In good faith, I have not steamed ahead and said, “We are not even going to look at that—there is going to be a full ban.” From June to November, we have been doing everything associated with arriving at a final position. We had the round-table meeting and I offered to look at what stakeholders would like to see in a licensing scheme, but that information came back to me only on Monday.

Rural Affairs and Islands Committee

Wildlife Management and Muirburn (Scotland) Bill: Stage 1

Meeting date: 1 November 2023

Gillian Martin

Yes. I was saying they are allowed to be used only in certain—very limited—circumstances by law.

Rural Affairs and Islands Committee

Wildlife Management and Muirburn (Scotland) Bill: Stage 1

Meeting date: 1 November 2023

Gillian Martin

Let me go back to my initial point in my statement. Regardless of proposals that have been put to us about licensing—which we need to dig into, and which we need to take time to consider—we believe that more humane methods of wildlife control, such as shooting and trapping, are available to land managers here as they are in other countries across Europe. The Welsh Government and Parliament have also made a decision on that.

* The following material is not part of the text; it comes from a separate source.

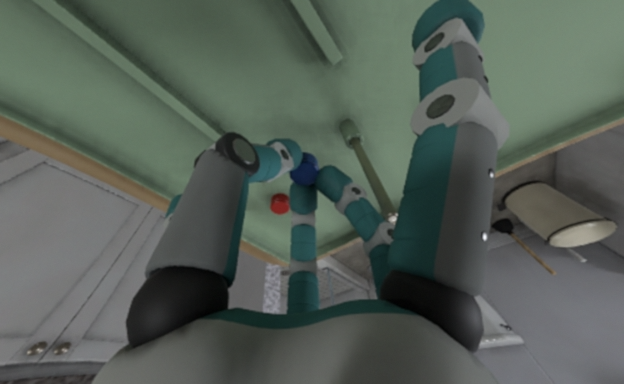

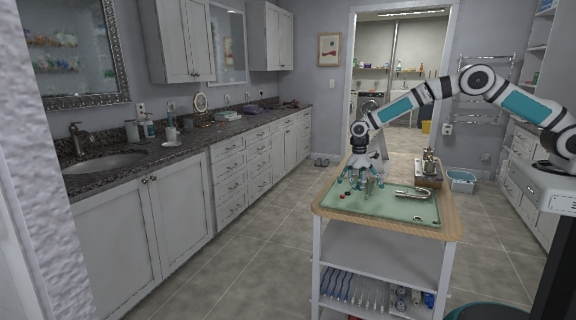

I am confident that a ban on the use of snares would not prevent anyone from undertaking necessary wildlife management. As I have mentioned, there are other landowners involved in conservation who do not believe that snaring is necessary. Snares are already used only in very limited circumstances under the current legislation; they cannot be used in situations where they might attract other species or where species that they are not intended to trap might unintentionally get caught. That still happens, regardless of the professionalism of the individual who sets the snare.

That is my starting point. Had we not had calls from SLE to consider humane cable restraints, we would have put that in the bill. That would have been our starting point, and I would have dealt with all of that in the initial evidence session. We are taking the time, however, to do all the work required in that respect.

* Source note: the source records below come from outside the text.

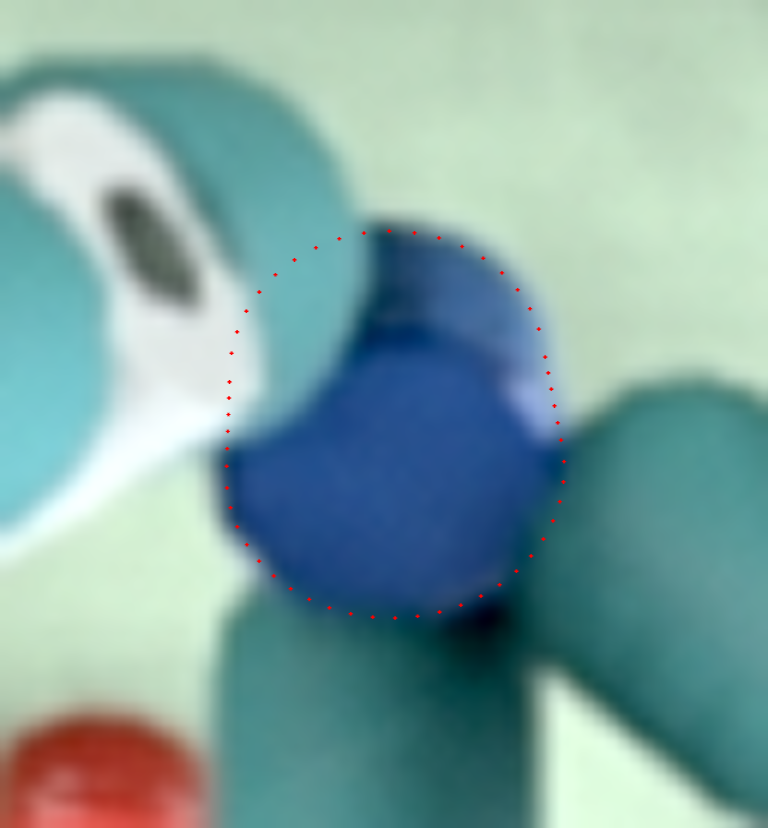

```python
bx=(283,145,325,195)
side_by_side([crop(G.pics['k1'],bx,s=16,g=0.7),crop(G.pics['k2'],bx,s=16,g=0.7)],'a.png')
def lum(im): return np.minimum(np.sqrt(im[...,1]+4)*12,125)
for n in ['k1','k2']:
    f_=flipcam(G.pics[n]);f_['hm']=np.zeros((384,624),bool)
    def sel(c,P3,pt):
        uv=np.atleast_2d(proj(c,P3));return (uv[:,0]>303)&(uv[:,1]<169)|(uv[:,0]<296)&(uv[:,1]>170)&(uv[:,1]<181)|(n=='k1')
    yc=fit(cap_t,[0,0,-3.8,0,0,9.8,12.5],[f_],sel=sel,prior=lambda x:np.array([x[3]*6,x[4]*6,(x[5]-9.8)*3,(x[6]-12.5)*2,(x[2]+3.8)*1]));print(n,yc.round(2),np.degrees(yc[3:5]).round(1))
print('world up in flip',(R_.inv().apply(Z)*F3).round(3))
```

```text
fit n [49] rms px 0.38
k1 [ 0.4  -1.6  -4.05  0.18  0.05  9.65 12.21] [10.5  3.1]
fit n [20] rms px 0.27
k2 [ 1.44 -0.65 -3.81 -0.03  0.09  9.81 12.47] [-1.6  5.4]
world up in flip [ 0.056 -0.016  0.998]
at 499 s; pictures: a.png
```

My starting point is that I am not at all convinced that we can continue with snares in Scotland because of the animal welfare issues with any kind of snare. There are other methods that have been used successfully in other countries in Europe, and we might need to adapt and use those methods, which are effective.

Rural Affairs and Islands Committee

Wildlife Management and Muirburn (Scotland) Bill: Stage 1

Meeting date: 1 November 2023

Gillian Martin

The monitoring aspect, to my knowledge, also came up during the passage of the Hunting with Dogs (Scotland) Bill, so how we are going to monitor the effectiveness of the bill is a reasonable question. Obviously, the Scottish Government will monitor the effectiveness of any legislation that it introduces. Also, committees can do post-legislative scrutiny, and it is within the gift of the committee to do its scrutiny.

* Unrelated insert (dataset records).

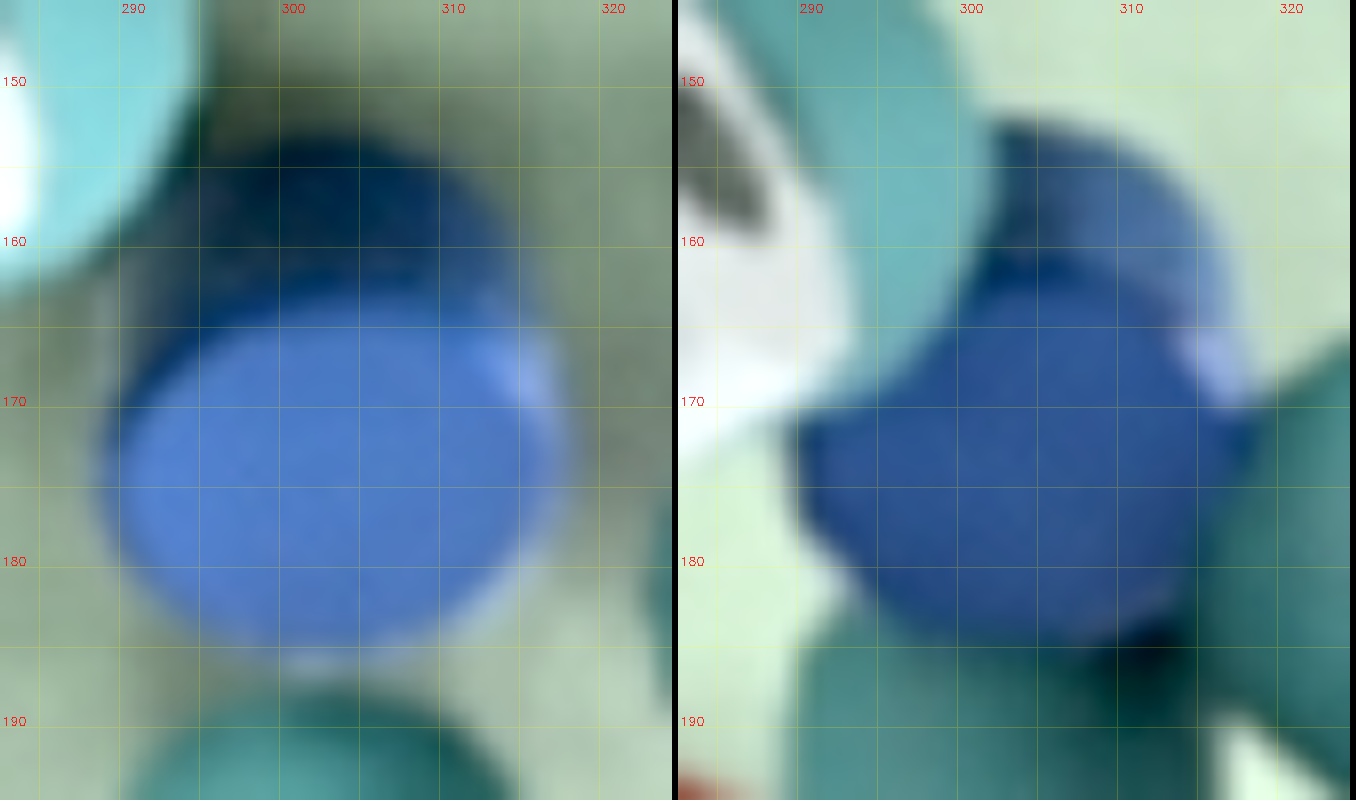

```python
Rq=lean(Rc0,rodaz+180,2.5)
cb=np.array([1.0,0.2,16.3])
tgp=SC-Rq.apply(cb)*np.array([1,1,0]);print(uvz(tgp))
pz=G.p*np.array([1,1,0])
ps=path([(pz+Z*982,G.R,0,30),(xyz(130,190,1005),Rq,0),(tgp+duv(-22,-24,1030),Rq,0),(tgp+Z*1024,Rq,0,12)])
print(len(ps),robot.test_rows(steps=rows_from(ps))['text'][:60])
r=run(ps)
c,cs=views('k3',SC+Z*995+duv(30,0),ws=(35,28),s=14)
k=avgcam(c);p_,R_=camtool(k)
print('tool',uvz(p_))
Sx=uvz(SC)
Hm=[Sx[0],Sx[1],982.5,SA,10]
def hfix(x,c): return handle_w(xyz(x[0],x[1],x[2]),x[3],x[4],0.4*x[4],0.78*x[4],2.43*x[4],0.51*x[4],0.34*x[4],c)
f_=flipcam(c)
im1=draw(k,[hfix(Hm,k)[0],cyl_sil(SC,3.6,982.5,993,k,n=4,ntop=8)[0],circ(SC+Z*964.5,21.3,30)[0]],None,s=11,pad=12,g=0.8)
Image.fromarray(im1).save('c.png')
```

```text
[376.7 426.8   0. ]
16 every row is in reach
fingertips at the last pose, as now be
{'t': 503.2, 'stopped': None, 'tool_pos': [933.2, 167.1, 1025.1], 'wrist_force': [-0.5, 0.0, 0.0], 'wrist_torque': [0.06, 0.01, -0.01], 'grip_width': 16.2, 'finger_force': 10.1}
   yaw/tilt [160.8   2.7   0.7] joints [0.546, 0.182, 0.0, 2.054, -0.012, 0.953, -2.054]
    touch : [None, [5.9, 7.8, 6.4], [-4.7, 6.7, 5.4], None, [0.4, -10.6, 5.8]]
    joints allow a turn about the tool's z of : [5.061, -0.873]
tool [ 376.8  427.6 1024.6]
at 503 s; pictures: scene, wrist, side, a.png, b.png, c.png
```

The Government and the agencies will obviously monitor the effectiveness of what they are doing. We have routine tranches of work that are done on things such as the impact on biodiversity—the state of nature report, for example. NatureScot has the task of monitoring biodiversity and species management. The Scottish Government also has strong relationships with land managers, and, if the bill is passed, I will continue to have conversations with stakeholders about the effectiveness of the laws that the Parliament has put through and where there are issues that we might be able to look at.

10:15  

Jim Fairlie just brought up the issue of licensing under the Hunting with Dogs (Scotland) Act 2023. I will take that away. I should have said to him before he went that he is welcome to write to me about that issue. In the same way, the Government will continue to listen to people who are impacted by the legislation that we pass.

I guess that data collection will relate to biodiversity as well, but it will be about the conversations that we will have with stakeholders over the time in which that legislation is put in place.